São os próprios Estados Unidos que reconhecem o atraso. Nas palavras da embaixadora norte-americana junto da ONU, “já passou da hora de lidarmos com o impacto das tecnologias digitais na manutenção da paz e da segurança”.

Foi para responder a este desafio global que o mais poderoso fórum da história da humanidade para a manutenção da paz internacional – o Conselho de Segurança das Nações Unidas – acaba de dedicar um dos seus principais eventos à relação entre Tecnologia e Segurança. Depois de discutir o tema existencial para a subsistência humana que é a escassez de alimentos – 1,7 mil milhões de pessoas encontram-se hoje em risco de insegurança alimentar – foram as ameaças cibernéticas que a presidência norte-americana do Conselho colocou no topo da agenda do órgão, na reunião nº 9039.

Perante um contexto digital onde tanto as potências estatais como as empresas concorrem para definir as regras do jogo e as normas de comportamento responsável para todos os atores da Internet, encontra-se finalmente estabelecido um consenso: a construção de um mundo online que seja aberto, acessível e interoperável acarreta riscos globais equiparáveis aos das pandemias, alterações climáticas, crises humanitárias ou migrações massivas.

A urgência do desafio, contudo, é proporcional às oportunidades: as potências globais reconhecem que, para construir um modelo de governança da Internet estável, é necessária a colaboração entre empresas de tecnologia, reguladores e polícias nacionais, governos, e a própria ONU. É um mundo de parcerias público-privadas que começa a abrir-se.

E, portanto, também entre privados se consolida o reconhecimento de que ninguém pode já, sozinho, fazer frente aos ciberataques.
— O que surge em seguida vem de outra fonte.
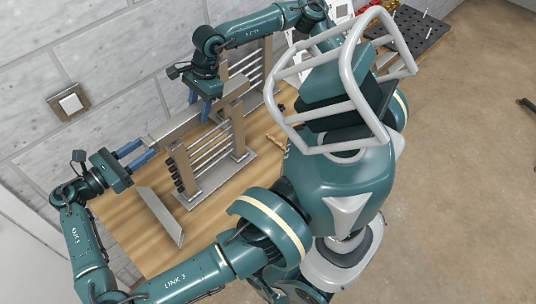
Os presidentes-executivos de 18 gigantes petrolíferas, incluindo a Galp, assinaram por estes dias, em Davos, um acordo inédito de colaboração para tentar proteger estas infraestruturas críticas. O compromisso promete colocar as direções de cibersegurança a trabalhar em conjunto, para edificar defesas comuns, e parece ter sido motivado por dois ataques que assustaram o sector: contra o Colonial Pipeline, a maior rede de oleodutos dos Estados Unidos, há cerca de um ano, e contra os terminais de movimentação de petróleo no centro da Europa, em Fevereiro passado.

O facto de ter sido possível, em plena pandemia e guerra na Ucrânia, colocar os assuntos do ciberespaço na ordem de trabalhos de Davos e do Conselho de Segurança constitui um claro sinal da mudança imparável que está a caminho.

No interior dos Estados, o modelo tradicional de repartição de responsabilidades entre Ministérios, nomeadamente entre Defesa e Administração Interna, pode bem ter os dias contados. Uma das alternativas mais populares parece ser, com diferentes variações, o modelo de Singapura, no qual a Agência de Segurança Cibernética forma parte do gabinete do primeiro-ministro. Portugal até já deu um passo nesse sentido, ao entregar a Mário Campolargo um gabinete em São Bento.

Mas também nos privados resta muito por fazer, para dar à cibersegurança um assento no board, para colocar o chefe da Segurança da Informação a reportar diretamente ao CEO, e para, no fundo, transportar a cibersegurança da sala dos técnicos para toda a empresa.